RSA Conference is back in full force, with the 2023 edition attracting tens of thousands from across the security community to San Francisco. The expo floor at Moscone mirrored the key trends, challenges, and themes the industry is facing, from resourcing and talent acquisition to operationalizing zero-trust architectures, to the rapid emergence of generative AI and LLM.

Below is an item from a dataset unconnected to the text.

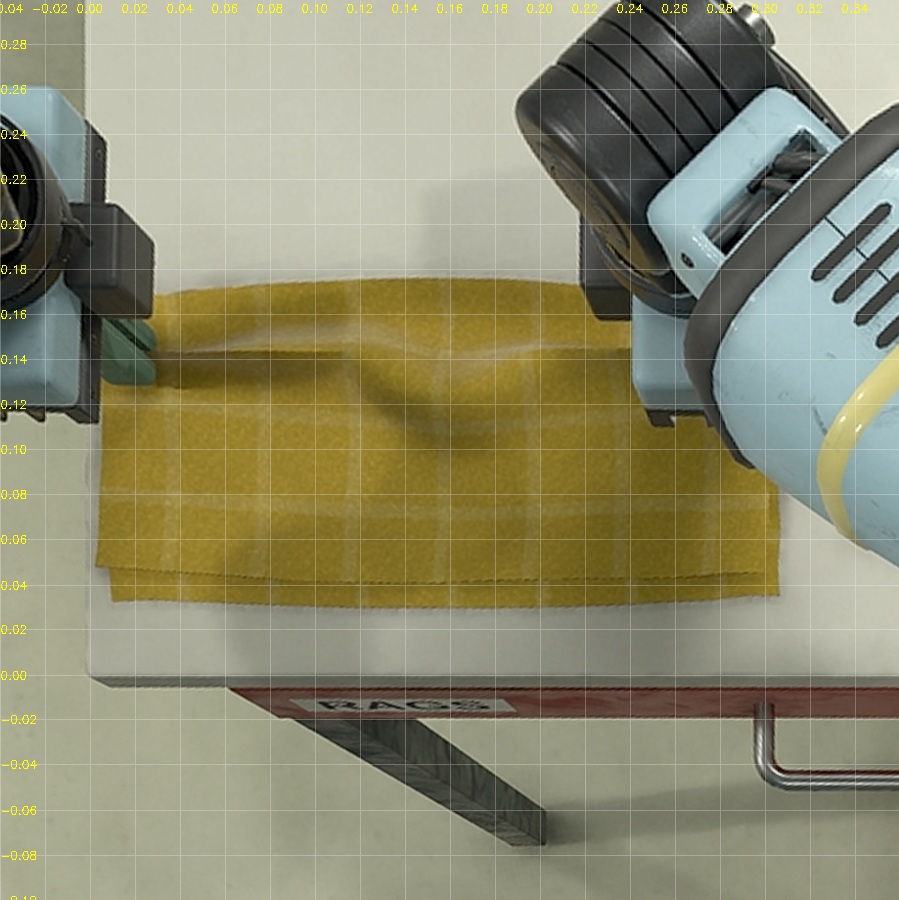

Simplifying security operations through single UI, platform approaches, and managed services also surfaced as leading themes at the show, with managed service providers and MDR firms present in numbers. We saw and heard that teams are looking to consolidate technology tools, streamline workflows and processes, reduce context-switching and alert fatigue, and bridge the gap between talent and availability with platform technologies and 24/7 threat monitoring, cyber risk management, and incident response support.
Key Trends
Generative AI takes over
Generative AI and LLM won the top prize for the most prolific trend at the show in response to the power of OpenAI's ChatGPT. While AI has already had a substantial impact in thwarting phishing and ransomware attacks, this innovation has sparked new opportunities to improve cybersecurity outcomes and security analyst experience using AI. This new wave raises questions about how AI can now help defenders in new ways — and of course, how attackers might abuse it.
Generalists and specialised functions throughout the SOC have good reason to be excited with new potential and avenues for real-time threat response, threat hunting query development, query and script translation, and investigation assistance bubbling up as top use cases.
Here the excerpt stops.